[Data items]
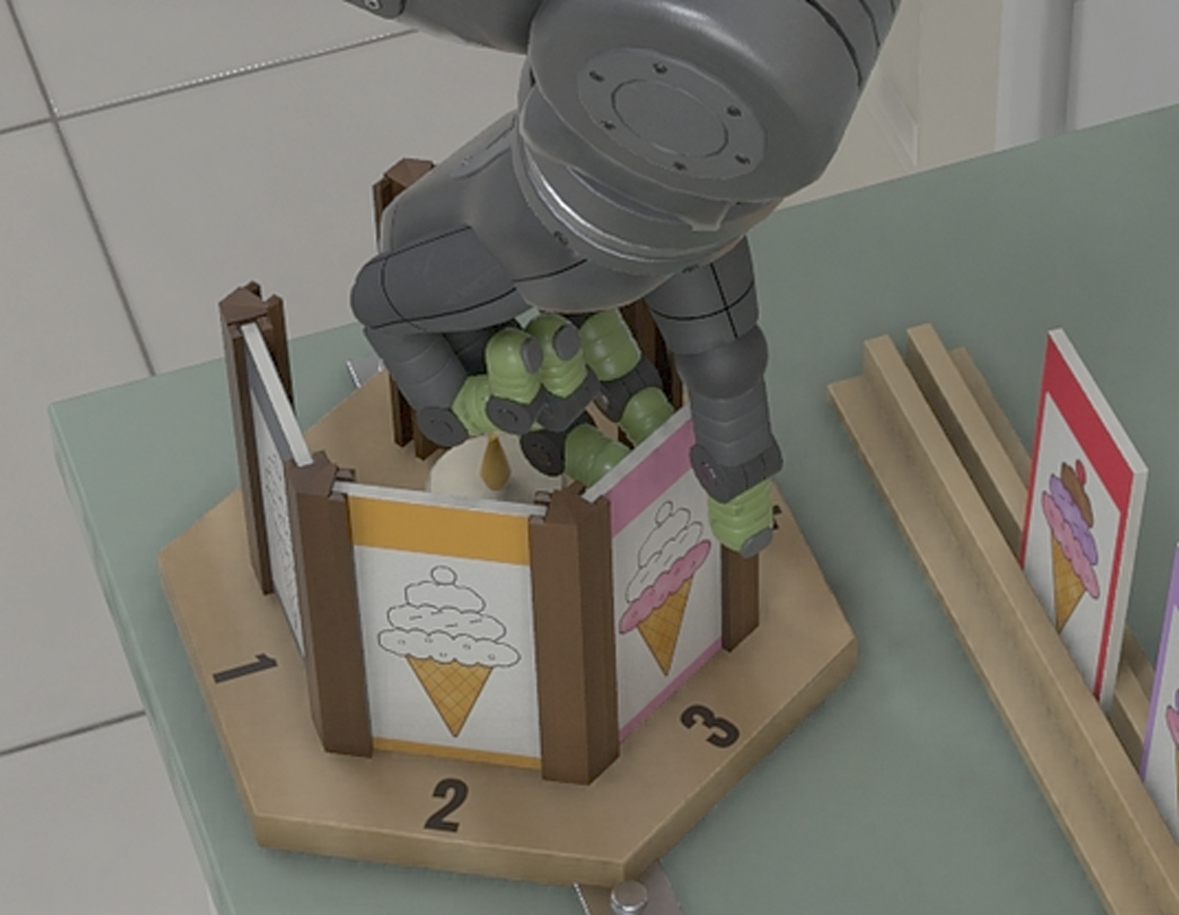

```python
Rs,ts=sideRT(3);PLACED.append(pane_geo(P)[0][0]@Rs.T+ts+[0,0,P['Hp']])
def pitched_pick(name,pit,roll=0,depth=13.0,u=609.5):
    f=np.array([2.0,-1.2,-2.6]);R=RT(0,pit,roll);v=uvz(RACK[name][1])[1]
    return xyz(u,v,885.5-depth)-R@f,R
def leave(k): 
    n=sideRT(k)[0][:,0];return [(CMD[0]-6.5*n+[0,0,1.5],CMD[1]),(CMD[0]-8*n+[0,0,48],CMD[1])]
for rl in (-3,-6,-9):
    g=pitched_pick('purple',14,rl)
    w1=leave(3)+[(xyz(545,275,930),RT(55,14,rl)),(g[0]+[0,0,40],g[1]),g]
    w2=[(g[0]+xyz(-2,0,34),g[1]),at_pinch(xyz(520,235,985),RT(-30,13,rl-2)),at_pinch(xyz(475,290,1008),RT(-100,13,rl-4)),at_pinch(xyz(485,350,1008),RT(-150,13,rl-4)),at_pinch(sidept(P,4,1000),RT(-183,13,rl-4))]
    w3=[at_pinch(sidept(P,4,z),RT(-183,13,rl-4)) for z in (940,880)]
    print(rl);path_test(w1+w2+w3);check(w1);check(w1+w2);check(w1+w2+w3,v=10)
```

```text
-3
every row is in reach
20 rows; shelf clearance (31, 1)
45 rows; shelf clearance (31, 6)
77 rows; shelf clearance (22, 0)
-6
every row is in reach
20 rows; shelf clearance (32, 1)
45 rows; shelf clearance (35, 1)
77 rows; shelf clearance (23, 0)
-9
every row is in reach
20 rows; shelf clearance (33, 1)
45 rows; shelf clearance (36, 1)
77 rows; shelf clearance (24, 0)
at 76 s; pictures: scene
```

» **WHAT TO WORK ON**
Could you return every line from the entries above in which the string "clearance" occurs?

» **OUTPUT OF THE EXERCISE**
20 rows; shelf clearance (31, 1)
45 rows; shelf clearance (31, 6)
77 rows; shelf clearance (22, 0)
20 rows; shelf clearance (32, 1)
45 rows; shelf clearance (35, 1)
77 rows; shelf clearance (23, 0)
20 rows; shelf clearance (33, 1)
45 rows; shelf clearance (36, 1)
77 rows; shelf clearance (24, 0)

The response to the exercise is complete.